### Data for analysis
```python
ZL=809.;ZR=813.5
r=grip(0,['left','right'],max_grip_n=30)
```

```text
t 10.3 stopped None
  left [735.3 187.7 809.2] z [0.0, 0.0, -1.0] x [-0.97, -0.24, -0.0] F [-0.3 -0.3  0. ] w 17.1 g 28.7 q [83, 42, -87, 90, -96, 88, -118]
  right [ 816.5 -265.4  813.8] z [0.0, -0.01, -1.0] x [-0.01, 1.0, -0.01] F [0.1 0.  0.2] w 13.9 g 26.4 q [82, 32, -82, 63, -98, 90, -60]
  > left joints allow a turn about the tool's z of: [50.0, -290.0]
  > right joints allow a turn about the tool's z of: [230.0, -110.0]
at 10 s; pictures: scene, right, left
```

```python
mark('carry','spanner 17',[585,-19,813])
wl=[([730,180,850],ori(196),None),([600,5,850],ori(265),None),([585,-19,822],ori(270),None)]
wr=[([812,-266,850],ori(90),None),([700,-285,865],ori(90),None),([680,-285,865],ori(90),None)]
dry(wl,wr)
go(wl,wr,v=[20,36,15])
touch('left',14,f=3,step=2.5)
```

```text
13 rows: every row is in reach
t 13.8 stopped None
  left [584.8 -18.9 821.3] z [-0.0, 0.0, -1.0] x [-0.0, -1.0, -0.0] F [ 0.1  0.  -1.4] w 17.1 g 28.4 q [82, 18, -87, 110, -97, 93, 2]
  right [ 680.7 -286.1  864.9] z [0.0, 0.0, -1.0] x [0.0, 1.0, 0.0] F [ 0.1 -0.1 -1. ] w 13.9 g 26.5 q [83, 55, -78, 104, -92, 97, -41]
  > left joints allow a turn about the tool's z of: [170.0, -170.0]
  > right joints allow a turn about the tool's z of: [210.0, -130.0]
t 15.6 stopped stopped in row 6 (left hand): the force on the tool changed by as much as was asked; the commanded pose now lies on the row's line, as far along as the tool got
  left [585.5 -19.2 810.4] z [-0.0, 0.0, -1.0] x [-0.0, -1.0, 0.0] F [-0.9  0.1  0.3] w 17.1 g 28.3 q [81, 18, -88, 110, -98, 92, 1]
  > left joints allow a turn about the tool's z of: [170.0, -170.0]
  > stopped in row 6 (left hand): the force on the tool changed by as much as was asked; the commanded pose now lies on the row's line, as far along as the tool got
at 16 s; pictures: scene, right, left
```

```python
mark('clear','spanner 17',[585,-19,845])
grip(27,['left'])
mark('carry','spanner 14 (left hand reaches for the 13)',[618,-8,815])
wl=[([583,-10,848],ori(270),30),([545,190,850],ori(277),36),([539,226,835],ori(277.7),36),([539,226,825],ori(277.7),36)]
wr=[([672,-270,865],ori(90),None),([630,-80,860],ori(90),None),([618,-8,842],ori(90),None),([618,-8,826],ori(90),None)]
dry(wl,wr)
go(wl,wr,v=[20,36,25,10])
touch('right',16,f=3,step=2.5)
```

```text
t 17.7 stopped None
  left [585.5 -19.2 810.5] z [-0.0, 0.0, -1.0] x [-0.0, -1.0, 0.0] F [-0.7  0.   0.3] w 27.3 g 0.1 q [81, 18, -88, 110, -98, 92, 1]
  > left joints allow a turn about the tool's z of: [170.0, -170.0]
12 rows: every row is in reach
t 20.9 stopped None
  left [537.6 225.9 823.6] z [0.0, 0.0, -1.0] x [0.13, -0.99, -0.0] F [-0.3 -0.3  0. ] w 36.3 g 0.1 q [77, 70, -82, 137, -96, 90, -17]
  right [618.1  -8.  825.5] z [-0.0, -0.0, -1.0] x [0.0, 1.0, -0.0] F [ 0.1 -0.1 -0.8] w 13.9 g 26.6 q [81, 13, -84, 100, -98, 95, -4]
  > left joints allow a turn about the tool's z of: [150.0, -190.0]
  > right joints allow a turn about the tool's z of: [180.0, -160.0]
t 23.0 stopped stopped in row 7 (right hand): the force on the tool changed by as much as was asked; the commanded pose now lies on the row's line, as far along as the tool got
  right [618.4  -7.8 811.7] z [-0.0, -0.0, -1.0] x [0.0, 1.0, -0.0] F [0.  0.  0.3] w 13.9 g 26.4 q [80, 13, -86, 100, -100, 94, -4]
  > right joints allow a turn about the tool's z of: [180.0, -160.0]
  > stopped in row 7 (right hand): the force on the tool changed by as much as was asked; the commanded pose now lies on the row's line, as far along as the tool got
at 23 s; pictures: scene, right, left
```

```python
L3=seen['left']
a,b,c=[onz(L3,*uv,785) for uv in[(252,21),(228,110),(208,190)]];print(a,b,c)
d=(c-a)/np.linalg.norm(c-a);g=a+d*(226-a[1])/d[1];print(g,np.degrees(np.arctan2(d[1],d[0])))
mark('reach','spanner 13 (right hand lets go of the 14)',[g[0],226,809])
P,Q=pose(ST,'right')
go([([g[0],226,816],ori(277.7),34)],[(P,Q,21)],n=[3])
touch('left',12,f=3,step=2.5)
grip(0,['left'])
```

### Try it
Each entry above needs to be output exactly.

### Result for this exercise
```python
ZL=809.;ZR=813.5
r=grip(0,['left','right'],max_grip_n=30)
```

```text
t 10.3 stopped None
  left [735.3 187.7 809.2] z [0.0, 0.0, -1.0] x [-0.97, -0.24, -0.0] F [-0.3 -0.3  0. ] w 17.1 g 28.7 q [83, 42, -87, 90, -96, 88, -118]
  right [ 816.5 -265.4  813.8] z [0.0, -0.01, -1.0] x [-0.01, 1.0, -0.01] F [0.1 0.  0.2] w 13.9 g 26.4 q [82, 32, -82, 63, -98, 90, -60]
  > left joints allow a turn about the tool's z of: [50.0, -290.0]
  > right joints allow a turn about the tool's z of: [230.0, -110.0]
at 10 s; pictures: scene, right, left
```

```python
mark('carry','spanner 17',[585,-19,813])
wl=[([730,180,850],ori(196),None),([600,5,850],ori(265),None),([585,-19,822],ori(270),None)]
wr=[([812,-266,850],ori(90),None),([700,-285,865],ori(90),None),([680,-285,865],ori(90),None)]
dry(wl,wr)
go(wl,wr,v=[20,36,15])
touch('left',14,f=3,step=2.5)
```

```text
13 rows: every row is in reach
t 13.8 stopped None
  left [584.8 -18.9 821.3] z [-0.0, 0.0, -1.0] x [-0.0, -1.0, -0.0] F [ 0.1  0.  -1.4] w 17.1 g 28.4 q [82, 18, -87, 110, -97, 93, 2]
  right [ 680.7 -286.1  864.9] z [0.0, 0.0, -1.0] x [0.0, 1.0, 0.0] F [ 0.1 -0.1 -1. ] w 13.9 g 26.5 q [83, 55, -78, 104, -92, 97, -41]
  > left joints allow a turn about the tool's z of: [170.0, -170.0]
  > right joints allow a turn about the tool's z of: [210.0, -130.0]
t 15.6 stopped stopped in row 6 (left hand): the force on the tool changed by as much as was asked; the commanded pose now lies on the row's line, as far along as the tool got
  left [585.5 -19.2 810.4] z [-0.0, 0.0, -1.0] x [-0.0, -1.0, 0.0] F [-0.9  0.1  0.3] w 17.1 g 28.3 q [81, 18, -88, 110, -98, 92, 1]
  > left joints allow a turn about the tool's z of: [170.0, -170.0]
  > stopped in row 6 (left hand): the force on the tool changed by as much as was asked; the commanded pose now lies on the row's line, as far along as the tool got
at 16 s; pictures: scene, right, left
```

```python
mark('clear','spanner 17',[585,-19,845])
grip(27,['left'])
mark('carry','spanner 14 (left hand reaches for the 13)',[618,-8,815])
wl=[([583,-10,848],ori(270),30),([545,190,850],ori(277),36),([539,226,835],ori(277.7),36),([539,226,825],ori(277.7),36)]
wr=[([672,-270,865],ori(90),None),([630,-80,860],ori(90),None),([618,-8,842],ori(90),None),([618,-8,826],ori(90),None)]
dry(wl,wr)
go(wl,wr,v=[20,36,25,10])
touch('right',16,f=3,step=2.5)
```

```text
t 17.7 stopped None
  left [585.5 -19.2 810.5] z [-0.0, 0.0, -1.0] x [-0.0, -1.0, 0.0] F [-0.7  0.   0.3] w 27.3 g 0.1 q [81, 18, -88, 110, -98, 92, 1]
  > left joints allow a turn about the tool's z of: [170.0, -170.0]
12 rows: every row is in reach
t 20.9 stopped None
  left [537.6 225.9 823.6] z [0.0, 0.0, -1.0] x [0.13, -0.99, -0.0] F [-0.3 -0.3  0. ] w 36.3 g 0.1 q [77, 70, -82, 137, -96, 90, -17]
  right [618.1  -8.  825.5] z [-0.0, -0.0, -1.0] x [0.0, 1.0, -0.0] F [ 0.1 -0.1 -0.8] w 13.9 g 26.6 q [81, 13, -84, 100, -98, 95, -4]
  > left joints allow a turn about the tool's z of: [150.0, -190.0]
  > right joints allow a turn about the tool's z of: [180.0, -160.0]
t 23.0 stopped stopped in row 7 (right hand): the force on the tool changed by as much as was asked; the commanded pose now lies on the row's line, as far along as the tool got
  right [618.4  -7.8 811.7] z [-0.0, -0.0, -1.0] x [0.0, 1.0, -0.0] F [0.  0.  0.3] w 13.9 g 26.4 q [80, 13, -86, 100, -100, 94, -4]
  > right joints allow a turn about the tool's z of: [180.0, -160.0]
  > stopped in row 7 (right hand): the force on the tool changed by as much as was asked; the commanded pose now lies on the row's line, as far along as the tool got
at 23 s; pictures: scene, right, left
```

```python
L3=seen['left']
a,b,c=[onz(L3,*uv,785) for uv in[(252,21),(228,110),(208,190)]];print(a,b,c)
d=(c-a)/np.linalg.norm(c-a);g=a+d*(226-a[1])/d[1];print(g,np.degrees(np.arctan2(d[1],d[0])))
mark('reach','spanner 13 (right hand lets go of the 14)',[g[0],226,809])
P,Q=pose(ST,'right')
go([([g[0],226,816],ori(277.7),34)],[(P,Q,21)],n=[3])
touch('left',12,f=3,step=2.5)
grip(0,['left'])
```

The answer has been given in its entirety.